7 Things Every Therapist Should Possess

In spite of what many believe, therapy is not only helpful for people with severe mental issues or those who have suffered a tragedy. Checking in with a therapist on a regular basis can help anyone with common, everyday issues. They work with clients to combat stress, break unhealthy habits, and work through family issues. Here are seven things that every therapist should possess.

1. Genuine Care

Having care is an essential component of being an effective counselor. A therapist must be willing and able to sit with their clients through their best and worst times.

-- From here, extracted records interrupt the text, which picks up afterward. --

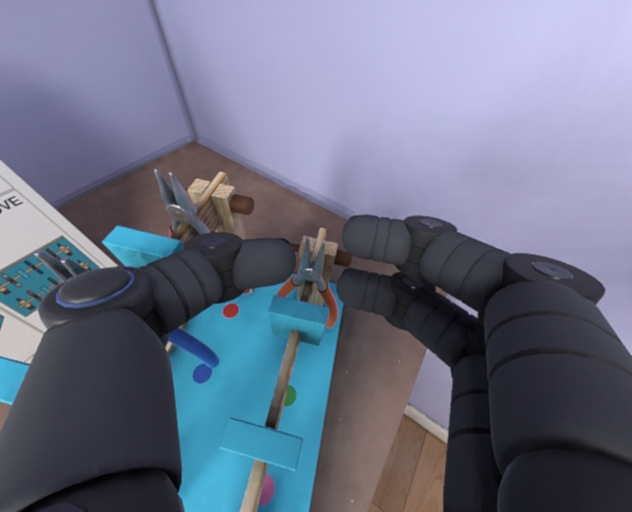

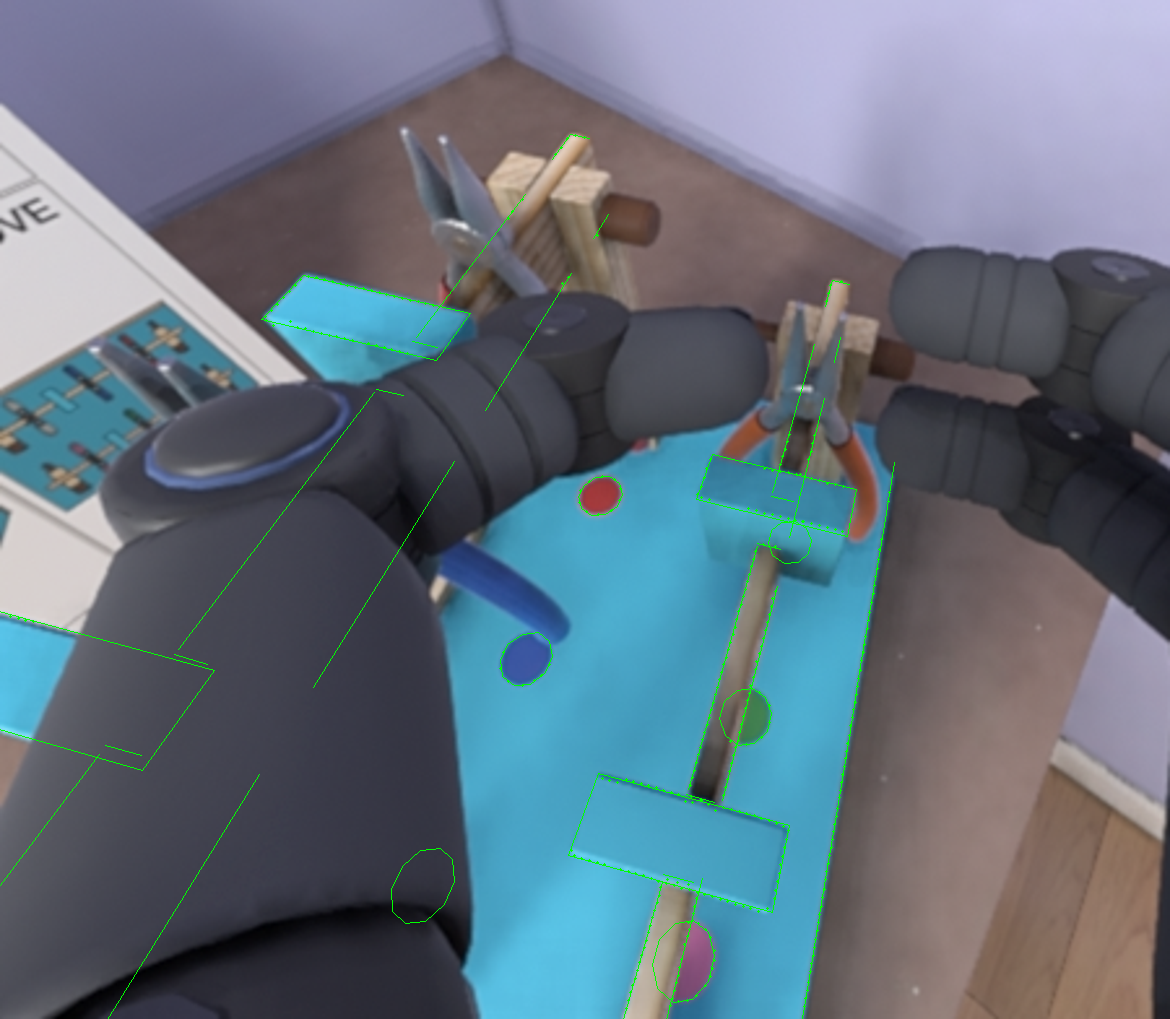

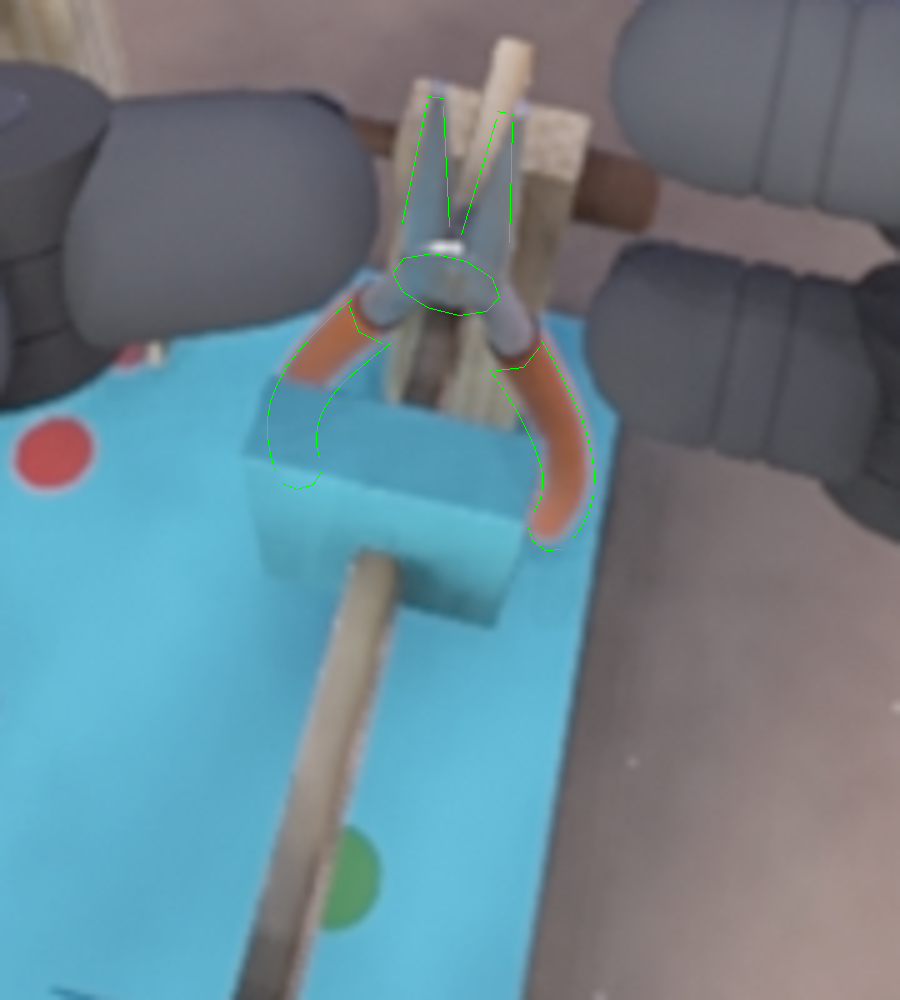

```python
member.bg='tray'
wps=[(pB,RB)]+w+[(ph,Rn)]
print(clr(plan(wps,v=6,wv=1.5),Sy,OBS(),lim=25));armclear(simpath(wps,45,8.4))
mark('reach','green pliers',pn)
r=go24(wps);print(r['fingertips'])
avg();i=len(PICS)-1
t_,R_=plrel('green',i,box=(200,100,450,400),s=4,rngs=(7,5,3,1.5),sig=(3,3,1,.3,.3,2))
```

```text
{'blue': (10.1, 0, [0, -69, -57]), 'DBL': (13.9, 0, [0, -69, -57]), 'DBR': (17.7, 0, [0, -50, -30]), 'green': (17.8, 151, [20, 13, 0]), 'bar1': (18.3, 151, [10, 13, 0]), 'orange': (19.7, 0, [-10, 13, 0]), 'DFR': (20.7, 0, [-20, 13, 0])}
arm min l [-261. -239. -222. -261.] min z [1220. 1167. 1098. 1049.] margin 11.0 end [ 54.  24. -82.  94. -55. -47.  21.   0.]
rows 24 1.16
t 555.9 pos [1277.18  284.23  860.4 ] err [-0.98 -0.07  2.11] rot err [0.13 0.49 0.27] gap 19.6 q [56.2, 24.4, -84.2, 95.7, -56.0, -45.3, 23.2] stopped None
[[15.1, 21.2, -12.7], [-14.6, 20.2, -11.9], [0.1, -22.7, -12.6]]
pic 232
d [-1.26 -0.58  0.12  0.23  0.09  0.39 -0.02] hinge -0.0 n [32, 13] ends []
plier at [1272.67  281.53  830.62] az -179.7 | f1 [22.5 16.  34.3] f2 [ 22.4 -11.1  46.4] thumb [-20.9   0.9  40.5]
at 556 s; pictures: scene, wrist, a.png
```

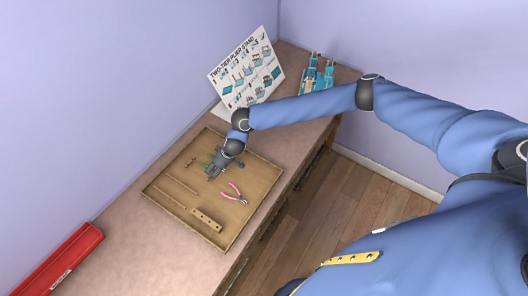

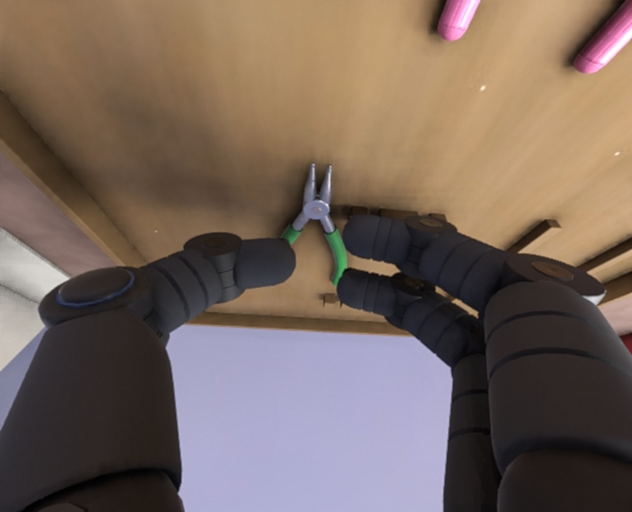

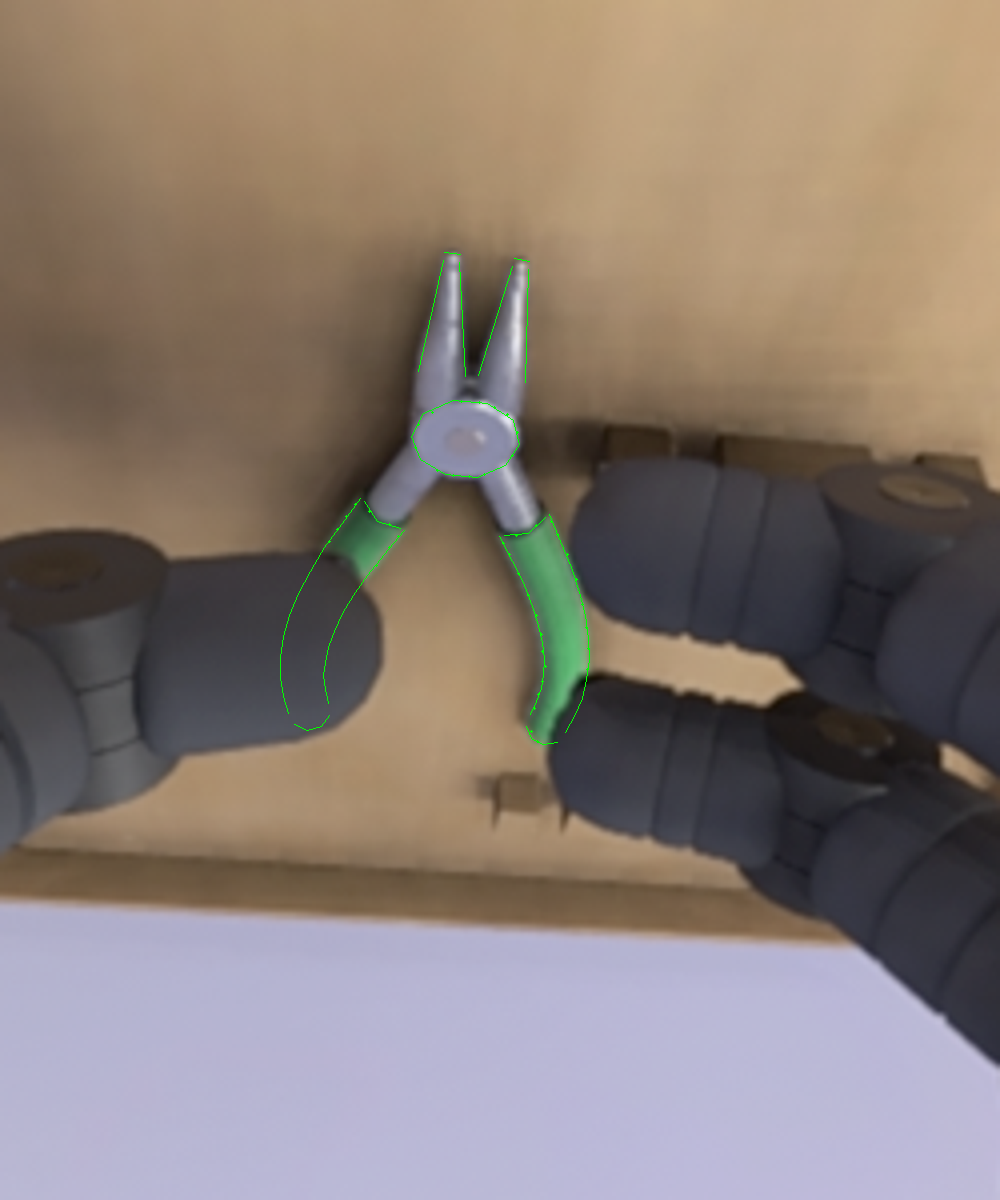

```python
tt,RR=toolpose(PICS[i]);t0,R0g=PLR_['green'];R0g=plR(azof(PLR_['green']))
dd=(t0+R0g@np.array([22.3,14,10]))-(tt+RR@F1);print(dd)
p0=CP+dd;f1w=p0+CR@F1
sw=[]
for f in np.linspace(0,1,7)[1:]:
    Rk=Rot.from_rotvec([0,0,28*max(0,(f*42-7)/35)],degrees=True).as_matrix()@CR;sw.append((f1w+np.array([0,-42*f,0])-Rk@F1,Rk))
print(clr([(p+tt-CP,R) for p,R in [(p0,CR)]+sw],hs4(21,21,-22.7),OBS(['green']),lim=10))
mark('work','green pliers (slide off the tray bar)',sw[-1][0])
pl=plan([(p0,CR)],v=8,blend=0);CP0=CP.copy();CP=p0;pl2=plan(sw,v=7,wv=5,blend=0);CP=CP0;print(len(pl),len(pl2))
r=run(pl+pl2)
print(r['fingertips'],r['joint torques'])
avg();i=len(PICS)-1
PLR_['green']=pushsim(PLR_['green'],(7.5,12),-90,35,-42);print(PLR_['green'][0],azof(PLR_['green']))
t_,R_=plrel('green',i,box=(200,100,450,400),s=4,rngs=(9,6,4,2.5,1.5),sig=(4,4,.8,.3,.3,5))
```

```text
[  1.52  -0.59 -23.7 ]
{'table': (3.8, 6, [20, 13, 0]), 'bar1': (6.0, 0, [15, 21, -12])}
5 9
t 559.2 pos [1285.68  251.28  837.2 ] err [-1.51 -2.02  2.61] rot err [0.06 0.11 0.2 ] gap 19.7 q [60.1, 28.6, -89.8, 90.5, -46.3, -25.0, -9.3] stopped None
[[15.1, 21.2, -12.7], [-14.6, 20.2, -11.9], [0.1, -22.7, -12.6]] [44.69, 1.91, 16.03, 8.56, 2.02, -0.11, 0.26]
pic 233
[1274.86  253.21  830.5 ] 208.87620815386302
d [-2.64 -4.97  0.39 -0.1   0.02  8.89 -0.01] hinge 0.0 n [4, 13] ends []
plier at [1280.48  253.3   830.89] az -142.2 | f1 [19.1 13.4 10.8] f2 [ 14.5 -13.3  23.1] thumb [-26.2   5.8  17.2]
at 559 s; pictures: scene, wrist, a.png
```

Having a continued commitment to facilitating the positive transformation of clients is key to a successful therapist.

2. A Sense of Humor

According to Lesley.edu, because counselors sit through uncomfortable and difficult situations, it is alright for counselors and their clients to lighten the mood at times and laugh along the way. This may help form a relational connection with a client. Humor in the therapeutic environment may be a valuable tool.

3. Cultural Proficiency

An effective therapist is aware of his or her own biases and does not project them onto their clients. Cultural proficiency is a key to revolve a practice around that goes above just understanding and learning about other cultures.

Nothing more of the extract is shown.